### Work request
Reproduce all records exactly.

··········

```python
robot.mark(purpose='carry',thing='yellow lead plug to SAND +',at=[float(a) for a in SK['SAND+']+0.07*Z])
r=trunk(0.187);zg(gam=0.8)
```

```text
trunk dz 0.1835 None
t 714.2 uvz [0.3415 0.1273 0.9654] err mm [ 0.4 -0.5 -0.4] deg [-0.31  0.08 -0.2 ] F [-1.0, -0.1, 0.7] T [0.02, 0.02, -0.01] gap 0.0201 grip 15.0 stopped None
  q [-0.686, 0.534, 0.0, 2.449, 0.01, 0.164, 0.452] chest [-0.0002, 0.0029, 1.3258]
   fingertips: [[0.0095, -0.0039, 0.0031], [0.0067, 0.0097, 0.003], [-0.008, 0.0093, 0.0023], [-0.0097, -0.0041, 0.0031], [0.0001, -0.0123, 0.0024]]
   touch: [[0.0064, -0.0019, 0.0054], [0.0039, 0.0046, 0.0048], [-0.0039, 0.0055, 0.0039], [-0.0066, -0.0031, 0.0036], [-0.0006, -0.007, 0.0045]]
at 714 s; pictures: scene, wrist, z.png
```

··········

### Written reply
```python
robot.mark(purpose='carry',thing='yellow lead plug to SAND +',at=[float(a) for a in SK['SAND+']+0.07*Z])
r=trunk(0.187);zg(gam=0.8)
```

```text
trunk dz 0.1835 None
t 714.2 uvz [0.3415 0.1273 0.9654] err mm [ 0.4 -0.5 -0.4] deg [-0.31  0.08 -0.2 ] F [-1.0, -0.1, 0.7] T [0.02, 0.02, -0.01] gap 0.0201 grip 15.0 stopped None
  q [-0.686, 0.534, 0.0, 2.449, 0.01, 0.164, 0.452] chest [-0.0002, 0.0029, 1.3258]
   fingertips: [[0.0095, -0.0039, 0.0031], [0.0067, 0.0097, 0.003], [-0.008, 0.0093, 0.0023], [-0.0097, -0.0041, 0.0031], [0.0001, -0.0123, 0.0024]]
   touch: [[0.0064, -0.0019, 0.0054], [0.0039, 0.0046, 0.0048], [-0.0039, 0.0055, 0.0039], [-0.0066, -0.0031, 0.0036], [-0.0006, -0.007, 0.0045]]
at 714 s; pictures: scene, wrist, z.png
```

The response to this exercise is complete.